Sondan başlayarak nasıl olduğunu açıklayayım. İslam, bilime ve akla yeterince yer vermeyip, şark zihniyetini öne çıkardığından beri gerilemiş ve sonunda 1900’lerin başında Osmanlı İmparatorluğu’nun yenilmesi ile birlikte kesin bir yenilgi almıştır. Bu yenilginin sebepleri ortadan kalkmadan yani İslam Dünyası aklı, bilimi ön plana almadan yapacağı her türlü başkaldırı, kitleyi heyecanlandıran girişim, “Cihat” sonuçsuz kalacaktır, kalmıştır. Doğrusu bilimsel düşünce doğrultusunda yeni bir teknoloji ve uygarlık yaratmak, çağdaş uygarlığı yakalamak ve geçmektir. Bu tabi ki zaman ve sabır isteyen bir yöntemdir ama doğru olan yöntemdir. Aksi halde İslam Dünyası her kalkışmasında yani “Cihat”ında bölünmeye ve yenilmeye mahkumdur. Zaten şimdiye kadar da böyle olmuş, örneğin son 10 yılda İslam Dünyasında 2 milyona yakın Müslüman öldürülmüş ve bölünme artmıştır. Recep Tayyip Erdoğan bu bölünme ve yenilginin mimarlarındandır. Daha önce 1 Mart Teskeresinde Irak’a müdahaleyi savunan Erdoğan, sonra “Yanılmışım, Teskere’nin çıkmaması daha doğru oldu” diyebilmiş ama bugün de Suriye’ye müdahaleyi savunanların başında gelmiştir. Tayyip Beyin tutumu İslam Dünyasında bölünmeyi artırmış, sıkıntı yaratmıştır. İslam Dünyasının Erdoğan gibi liderlerle ayağa kalkma şansı yoktur. Bazen diklenme söz konusu olur ama dik durma asla mümkün değildir. Tayyip Bey, Türkiye’yi de Ortadoğu bataklığının içine sonuna kadar sokmuştur.
Erdoğan, ülke yönetiminde de demokrasi anlayışı, ihtirasları, yaptıkları ve söylemleri ile sorun haline gelmiştir. Demokrasinin temeli olan kuvvetler ayrılığı ilkesini eleştirebilmiş, sandıktan çıkan bir iktidarın toplumun geçmişi, geleceği ve bugünü ile ilgili her türlü kararı verebileceği vehmine kapılmıştır. İstanbul Büyüşehir Belediye Başkanı da fiilen Tayyip Beydir, Tunceli valiside… Bakanlar, valiler devletin değil onun bakanı ve valisidir, Danıştay, Yargıtay, Anayasa Mahkemesi sorun çıkaran kuruluşlardır. Toplumun yarısını evlerinde zor tutmaktadır. Bir dostunun hamile gelini, üstleri çıplak deri pantolonlu muhalifler tarafından tartaklanmıştır. Camiye giren göstericiler her türlü melaneti yapmıştır, vs.
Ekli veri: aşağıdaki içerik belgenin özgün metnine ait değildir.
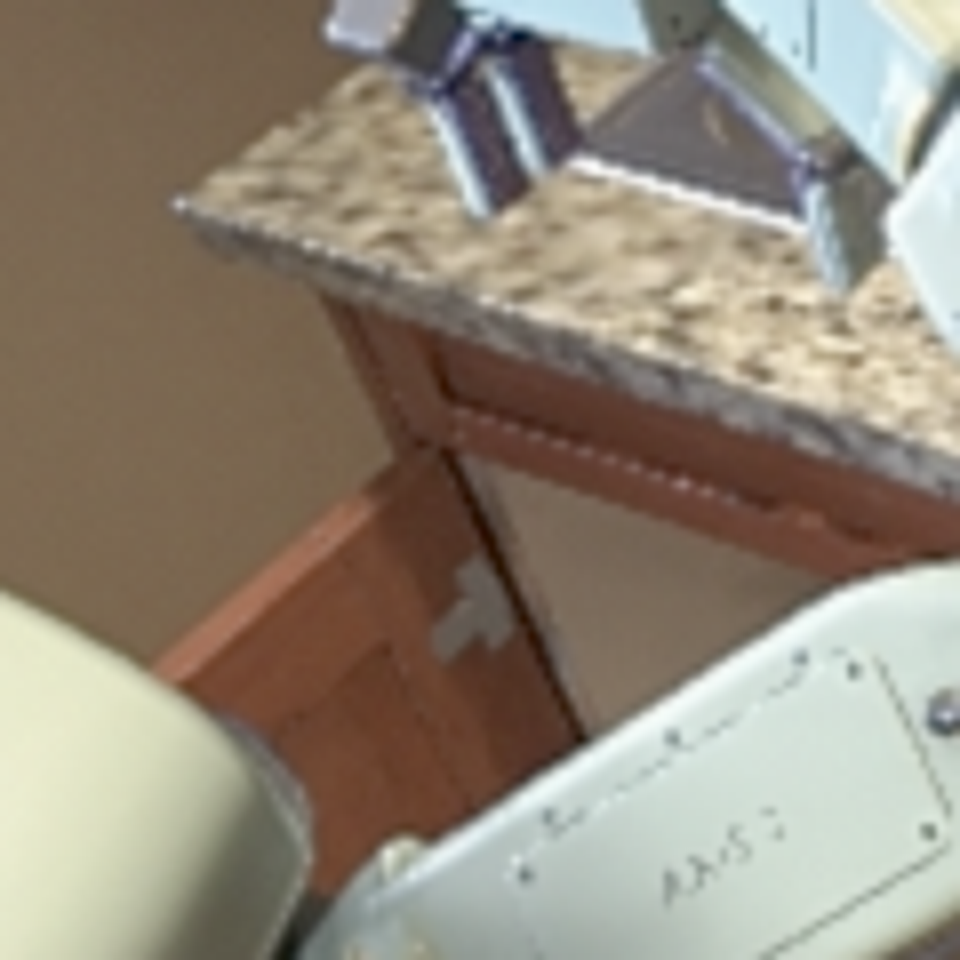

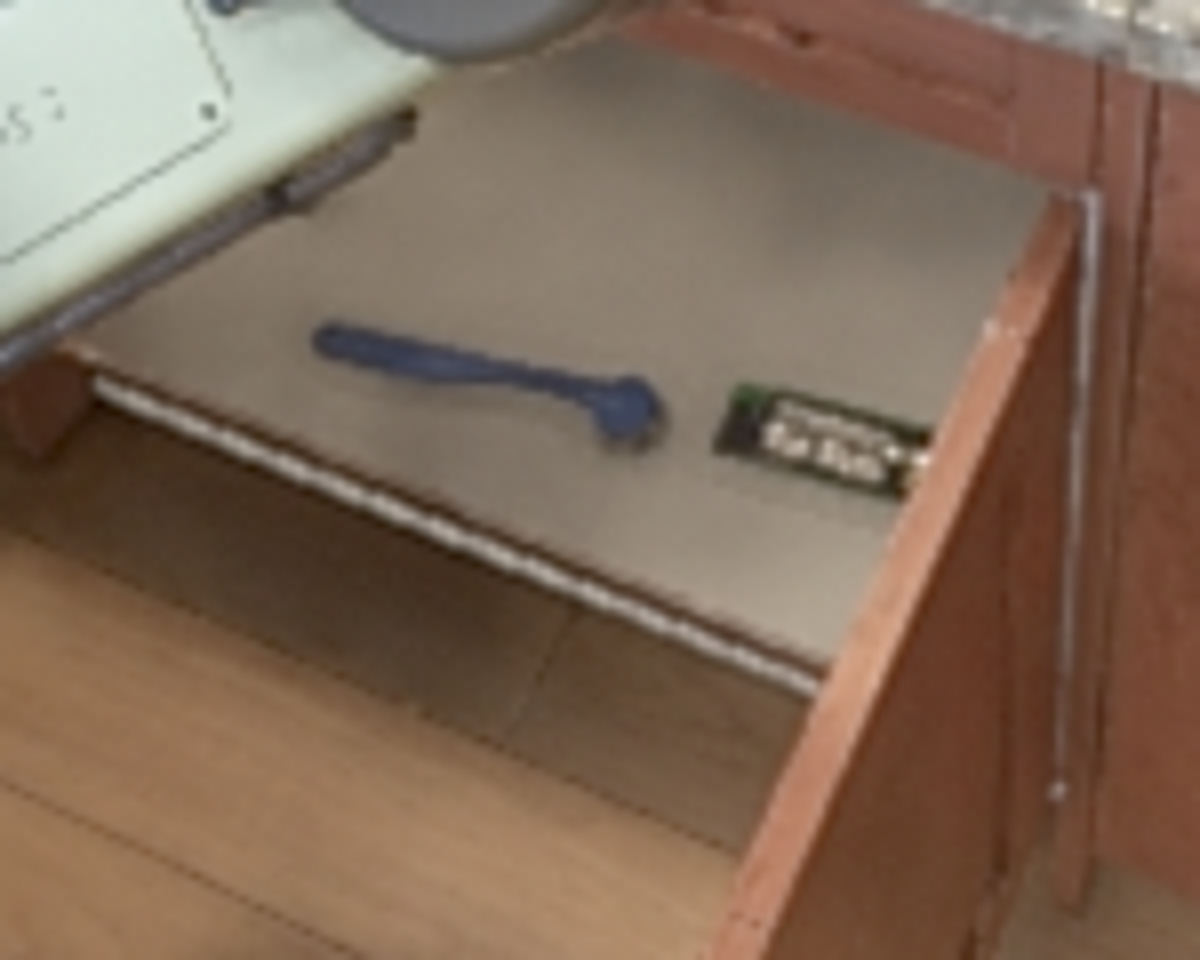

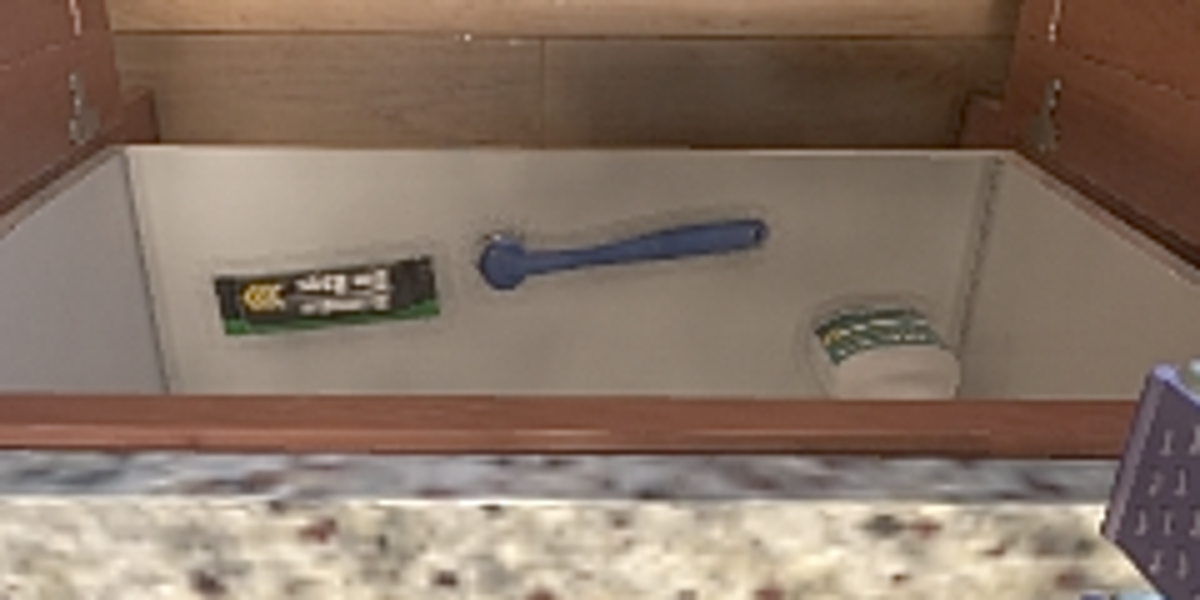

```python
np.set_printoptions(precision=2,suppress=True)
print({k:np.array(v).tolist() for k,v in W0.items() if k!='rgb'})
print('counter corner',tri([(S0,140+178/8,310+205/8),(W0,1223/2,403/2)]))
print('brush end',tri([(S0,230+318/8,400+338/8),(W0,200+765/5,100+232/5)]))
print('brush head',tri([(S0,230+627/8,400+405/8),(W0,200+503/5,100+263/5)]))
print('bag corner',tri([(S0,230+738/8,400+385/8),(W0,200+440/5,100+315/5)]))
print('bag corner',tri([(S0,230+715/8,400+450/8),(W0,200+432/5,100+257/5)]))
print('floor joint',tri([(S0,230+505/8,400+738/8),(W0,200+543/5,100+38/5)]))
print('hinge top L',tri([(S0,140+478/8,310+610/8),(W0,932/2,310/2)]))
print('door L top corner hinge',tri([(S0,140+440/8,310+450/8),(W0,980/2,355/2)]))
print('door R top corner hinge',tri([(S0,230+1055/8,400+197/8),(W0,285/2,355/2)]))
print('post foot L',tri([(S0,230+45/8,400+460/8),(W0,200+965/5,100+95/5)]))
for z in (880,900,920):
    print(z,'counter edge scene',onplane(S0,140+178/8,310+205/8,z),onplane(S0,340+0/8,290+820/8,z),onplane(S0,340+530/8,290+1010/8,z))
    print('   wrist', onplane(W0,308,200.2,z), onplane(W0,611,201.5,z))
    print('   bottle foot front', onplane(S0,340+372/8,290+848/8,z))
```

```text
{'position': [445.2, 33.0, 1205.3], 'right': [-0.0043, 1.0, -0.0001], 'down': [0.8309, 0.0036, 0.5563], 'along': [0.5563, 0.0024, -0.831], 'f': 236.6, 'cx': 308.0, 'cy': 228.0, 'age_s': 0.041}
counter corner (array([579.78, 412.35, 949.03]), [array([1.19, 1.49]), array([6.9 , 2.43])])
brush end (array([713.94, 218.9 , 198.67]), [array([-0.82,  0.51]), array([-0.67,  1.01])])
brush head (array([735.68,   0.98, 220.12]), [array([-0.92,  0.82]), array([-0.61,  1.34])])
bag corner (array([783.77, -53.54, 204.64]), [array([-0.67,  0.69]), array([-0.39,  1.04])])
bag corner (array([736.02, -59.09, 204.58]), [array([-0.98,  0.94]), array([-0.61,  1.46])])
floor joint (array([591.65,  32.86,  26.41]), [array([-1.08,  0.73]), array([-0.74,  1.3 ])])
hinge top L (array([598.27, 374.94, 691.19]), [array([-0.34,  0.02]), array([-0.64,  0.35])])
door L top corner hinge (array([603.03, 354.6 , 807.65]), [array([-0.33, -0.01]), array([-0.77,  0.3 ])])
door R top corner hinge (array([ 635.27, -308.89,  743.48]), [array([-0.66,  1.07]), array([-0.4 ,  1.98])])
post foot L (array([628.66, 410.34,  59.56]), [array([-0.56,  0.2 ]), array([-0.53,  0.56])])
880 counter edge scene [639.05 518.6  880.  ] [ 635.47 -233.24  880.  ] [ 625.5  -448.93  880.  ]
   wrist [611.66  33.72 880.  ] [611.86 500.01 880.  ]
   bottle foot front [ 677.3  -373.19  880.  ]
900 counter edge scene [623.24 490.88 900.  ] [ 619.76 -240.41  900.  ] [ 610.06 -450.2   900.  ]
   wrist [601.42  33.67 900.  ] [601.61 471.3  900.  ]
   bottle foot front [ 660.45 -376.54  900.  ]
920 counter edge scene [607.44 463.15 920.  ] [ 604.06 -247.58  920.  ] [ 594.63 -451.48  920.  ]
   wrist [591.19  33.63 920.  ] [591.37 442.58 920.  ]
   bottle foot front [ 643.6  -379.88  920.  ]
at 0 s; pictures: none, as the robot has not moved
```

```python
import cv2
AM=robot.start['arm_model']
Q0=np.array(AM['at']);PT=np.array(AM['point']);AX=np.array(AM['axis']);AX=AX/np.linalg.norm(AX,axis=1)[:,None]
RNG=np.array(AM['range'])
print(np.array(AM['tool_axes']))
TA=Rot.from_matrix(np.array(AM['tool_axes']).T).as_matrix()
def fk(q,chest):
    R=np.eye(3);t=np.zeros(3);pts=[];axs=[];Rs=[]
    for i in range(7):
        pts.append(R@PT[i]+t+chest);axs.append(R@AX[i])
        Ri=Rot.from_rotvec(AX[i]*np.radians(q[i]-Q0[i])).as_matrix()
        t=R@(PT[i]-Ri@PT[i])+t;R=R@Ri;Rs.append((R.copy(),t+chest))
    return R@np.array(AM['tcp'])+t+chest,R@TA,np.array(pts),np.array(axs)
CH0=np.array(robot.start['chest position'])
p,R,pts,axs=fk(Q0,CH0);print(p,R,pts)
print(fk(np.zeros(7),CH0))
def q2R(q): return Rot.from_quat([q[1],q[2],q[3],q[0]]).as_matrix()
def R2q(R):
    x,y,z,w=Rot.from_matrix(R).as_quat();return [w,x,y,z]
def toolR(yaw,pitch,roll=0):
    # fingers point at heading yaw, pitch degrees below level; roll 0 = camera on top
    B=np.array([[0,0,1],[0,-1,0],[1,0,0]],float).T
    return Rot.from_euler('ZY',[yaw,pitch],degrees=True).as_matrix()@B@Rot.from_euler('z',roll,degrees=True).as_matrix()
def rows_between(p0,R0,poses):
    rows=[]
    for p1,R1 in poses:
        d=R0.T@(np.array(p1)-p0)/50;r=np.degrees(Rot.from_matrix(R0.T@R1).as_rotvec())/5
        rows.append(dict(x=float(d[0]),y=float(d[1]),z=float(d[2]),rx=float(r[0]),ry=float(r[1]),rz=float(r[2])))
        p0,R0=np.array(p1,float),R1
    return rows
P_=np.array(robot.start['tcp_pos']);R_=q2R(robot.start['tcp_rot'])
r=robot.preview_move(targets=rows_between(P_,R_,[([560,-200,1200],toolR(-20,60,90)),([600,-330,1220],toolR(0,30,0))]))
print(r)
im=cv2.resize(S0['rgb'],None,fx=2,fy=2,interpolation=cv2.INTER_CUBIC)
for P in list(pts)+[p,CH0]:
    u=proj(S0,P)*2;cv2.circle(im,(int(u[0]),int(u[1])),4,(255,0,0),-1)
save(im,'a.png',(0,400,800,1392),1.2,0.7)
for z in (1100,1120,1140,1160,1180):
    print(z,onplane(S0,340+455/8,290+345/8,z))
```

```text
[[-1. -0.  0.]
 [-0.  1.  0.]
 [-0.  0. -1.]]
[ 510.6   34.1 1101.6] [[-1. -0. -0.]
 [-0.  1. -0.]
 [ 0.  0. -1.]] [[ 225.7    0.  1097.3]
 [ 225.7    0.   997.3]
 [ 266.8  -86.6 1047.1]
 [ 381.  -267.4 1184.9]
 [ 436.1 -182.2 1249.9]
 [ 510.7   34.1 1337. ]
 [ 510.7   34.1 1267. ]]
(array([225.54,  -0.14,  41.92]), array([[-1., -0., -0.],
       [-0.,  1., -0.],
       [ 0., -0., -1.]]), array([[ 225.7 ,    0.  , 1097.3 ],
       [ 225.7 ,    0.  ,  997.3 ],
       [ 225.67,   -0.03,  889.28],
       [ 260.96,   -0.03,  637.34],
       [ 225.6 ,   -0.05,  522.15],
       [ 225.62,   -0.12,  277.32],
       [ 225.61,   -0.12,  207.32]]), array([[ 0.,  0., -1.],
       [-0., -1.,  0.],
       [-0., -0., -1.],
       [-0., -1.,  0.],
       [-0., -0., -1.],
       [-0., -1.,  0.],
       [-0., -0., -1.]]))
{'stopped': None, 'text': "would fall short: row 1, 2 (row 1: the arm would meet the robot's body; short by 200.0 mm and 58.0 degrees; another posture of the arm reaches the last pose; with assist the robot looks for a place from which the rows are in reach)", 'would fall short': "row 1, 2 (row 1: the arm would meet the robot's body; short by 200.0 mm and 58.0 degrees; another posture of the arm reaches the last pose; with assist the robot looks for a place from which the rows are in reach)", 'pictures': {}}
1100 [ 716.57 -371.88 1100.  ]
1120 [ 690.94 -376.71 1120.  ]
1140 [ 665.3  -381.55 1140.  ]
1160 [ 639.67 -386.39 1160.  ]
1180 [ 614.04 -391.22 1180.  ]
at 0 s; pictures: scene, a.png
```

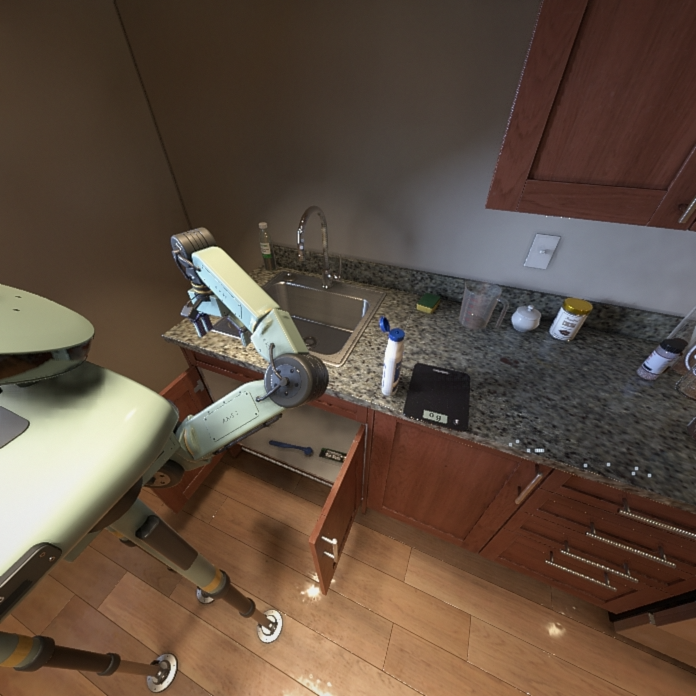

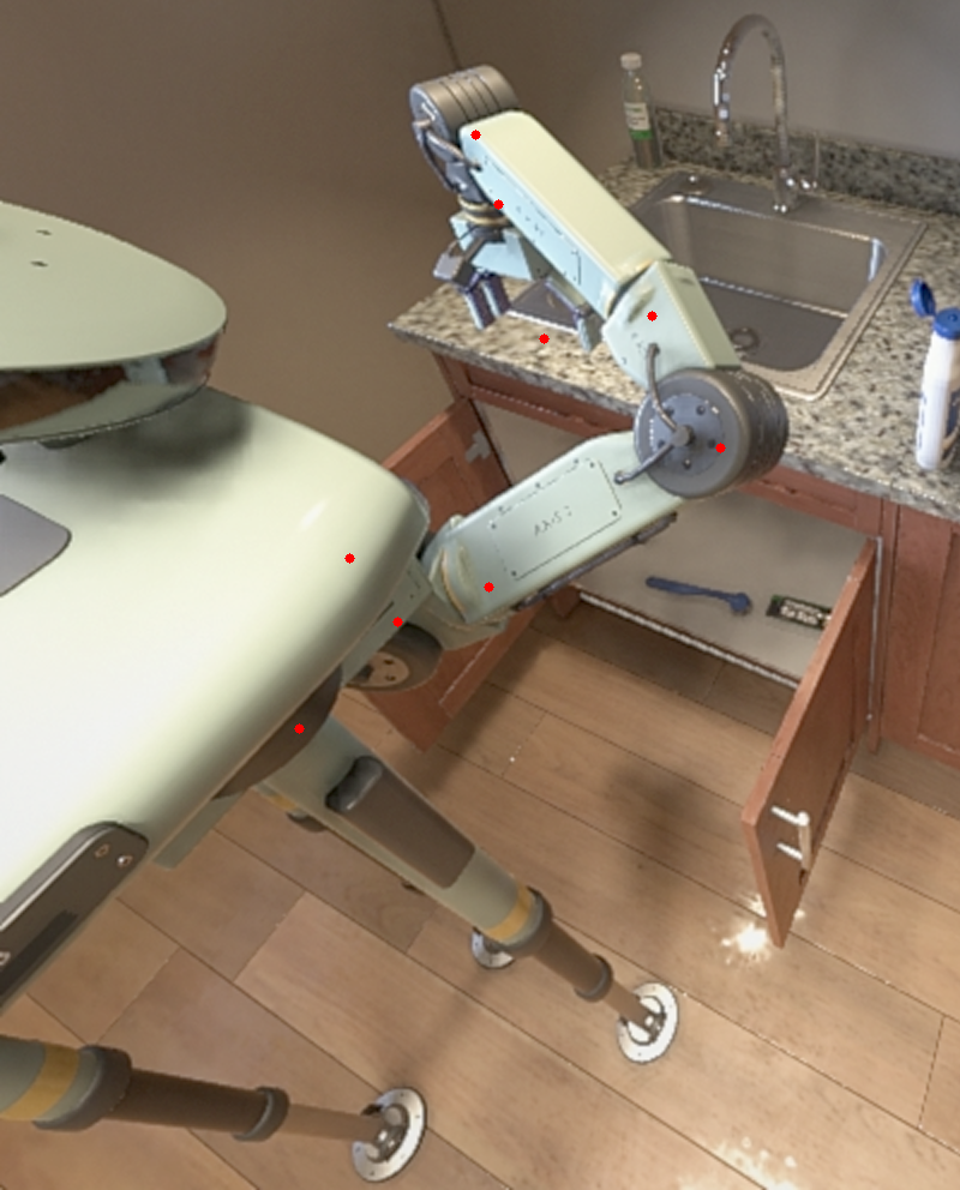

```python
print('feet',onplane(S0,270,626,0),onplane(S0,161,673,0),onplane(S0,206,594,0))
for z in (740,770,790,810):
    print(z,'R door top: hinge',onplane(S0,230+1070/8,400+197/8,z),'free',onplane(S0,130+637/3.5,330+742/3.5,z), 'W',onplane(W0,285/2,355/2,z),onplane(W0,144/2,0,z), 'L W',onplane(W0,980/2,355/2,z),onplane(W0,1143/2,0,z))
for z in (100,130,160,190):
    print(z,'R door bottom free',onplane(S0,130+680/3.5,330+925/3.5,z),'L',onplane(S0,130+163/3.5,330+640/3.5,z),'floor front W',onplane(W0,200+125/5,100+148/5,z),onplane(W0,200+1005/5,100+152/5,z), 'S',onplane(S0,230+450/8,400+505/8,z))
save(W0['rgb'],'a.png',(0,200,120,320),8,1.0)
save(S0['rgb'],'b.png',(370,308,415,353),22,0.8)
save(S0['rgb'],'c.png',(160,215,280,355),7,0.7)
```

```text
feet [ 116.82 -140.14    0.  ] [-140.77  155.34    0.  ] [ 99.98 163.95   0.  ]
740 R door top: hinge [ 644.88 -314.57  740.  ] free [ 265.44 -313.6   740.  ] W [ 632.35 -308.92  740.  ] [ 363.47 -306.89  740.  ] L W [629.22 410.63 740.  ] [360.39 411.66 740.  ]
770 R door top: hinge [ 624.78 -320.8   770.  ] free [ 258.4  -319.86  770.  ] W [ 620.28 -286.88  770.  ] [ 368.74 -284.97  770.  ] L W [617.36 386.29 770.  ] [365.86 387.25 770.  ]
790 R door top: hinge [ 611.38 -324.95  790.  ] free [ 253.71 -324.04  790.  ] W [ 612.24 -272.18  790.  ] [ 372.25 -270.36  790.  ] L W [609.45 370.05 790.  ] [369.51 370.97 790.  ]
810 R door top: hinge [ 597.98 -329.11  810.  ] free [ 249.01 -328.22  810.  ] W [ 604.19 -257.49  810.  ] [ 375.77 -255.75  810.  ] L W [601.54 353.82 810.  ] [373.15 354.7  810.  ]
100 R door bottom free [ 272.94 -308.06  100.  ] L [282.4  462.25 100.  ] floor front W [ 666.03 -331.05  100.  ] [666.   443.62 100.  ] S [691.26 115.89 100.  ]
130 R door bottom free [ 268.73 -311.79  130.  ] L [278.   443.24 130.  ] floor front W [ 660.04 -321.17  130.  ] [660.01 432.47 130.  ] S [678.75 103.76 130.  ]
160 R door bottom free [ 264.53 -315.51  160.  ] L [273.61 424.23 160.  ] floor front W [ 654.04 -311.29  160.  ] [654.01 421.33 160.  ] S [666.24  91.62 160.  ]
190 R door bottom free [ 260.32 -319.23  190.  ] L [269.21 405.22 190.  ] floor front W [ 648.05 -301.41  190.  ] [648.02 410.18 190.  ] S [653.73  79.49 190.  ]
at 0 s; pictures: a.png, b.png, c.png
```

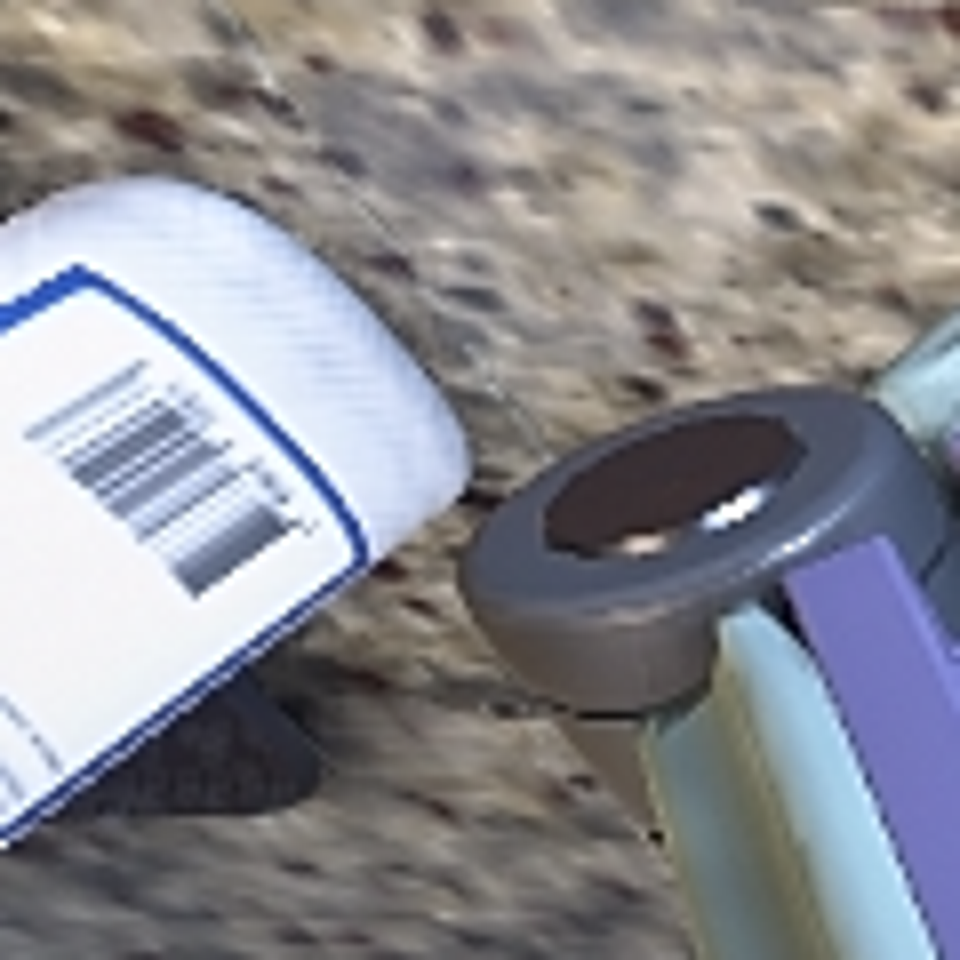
Bürokrasi, Yargı, Üniversiteler, Milletvekilleri, Belediye Başkanları Tayyip Beyin getirdiği, ekmek verdiği zevattan oluşmaktadır. Doktorlar “zalim”, diplomatlar “monşer”, çiftçiler “ulan”dır. Medya onun kontrolündedir. Zaten bazı büyük şirketlerin ve medyanın önemli bir kısmının gerçek patronu olduğu herkesin bildiği bir sırdır.
Tayyip Bey son olarak Başkan olma, başkanlık sistemi getirme ihtirası ile Anayasa görüşmelerini tıkamış durumdadır.
Ben az bile yazdım, siz ilavelerde bulunun. İnsan zamanla unutuyor…
Not: Gresaham Yasası bu haftada bu köşede devam etti.